Ein Jahr vor dem Prozess gegen den ehemaligen SS-Obersturmbannführer Adolf Eichmann wollte Regisseur Armand Gatti mit seinem Erstlingswerk „Der Verschlag“ (Frankreich, 1960) zeigen, mit welcher psychischen Brutalität die Gefangenen gebrochen wurden. Zwei Häftlinge werden in einer Zelle eingesperrt, wer am nächsten Morgen noch lebt, kommt frei oder beide werden hingerichtet.
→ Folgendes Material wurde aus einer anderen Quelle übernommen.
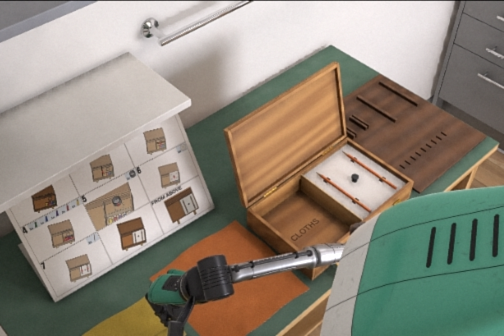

Der polnische Spielfilm „Korzak“ (1990, Regie: Andrzej Wajda), benannt nach dem Arzt und Pädagogen Janusz Korzak, handelt von dessen Waisenhaus im Warschauer Ghetto. Der Mediziner versuchte dort unter höchster Gefahr seine humanistischen Erziehungsmethoden umzusetzen.

Die Veranstaltung vor dem Besucherzentrum ist eine Kooperation der KZ Gedenkstätte Mauthausen mit dem Institut für Zeitgeschichte der Uni Wien, Schwerpunkt Visuelle Zeit- und Kulturgeschichte. Eingeleitet werden die Filmvorführungen, die jeweils um 20 Uhr beginnen, mit einem kurzen Vortrag vom Zeitgeschichtler Frank Stern. Der Eintritt ist kostenlos.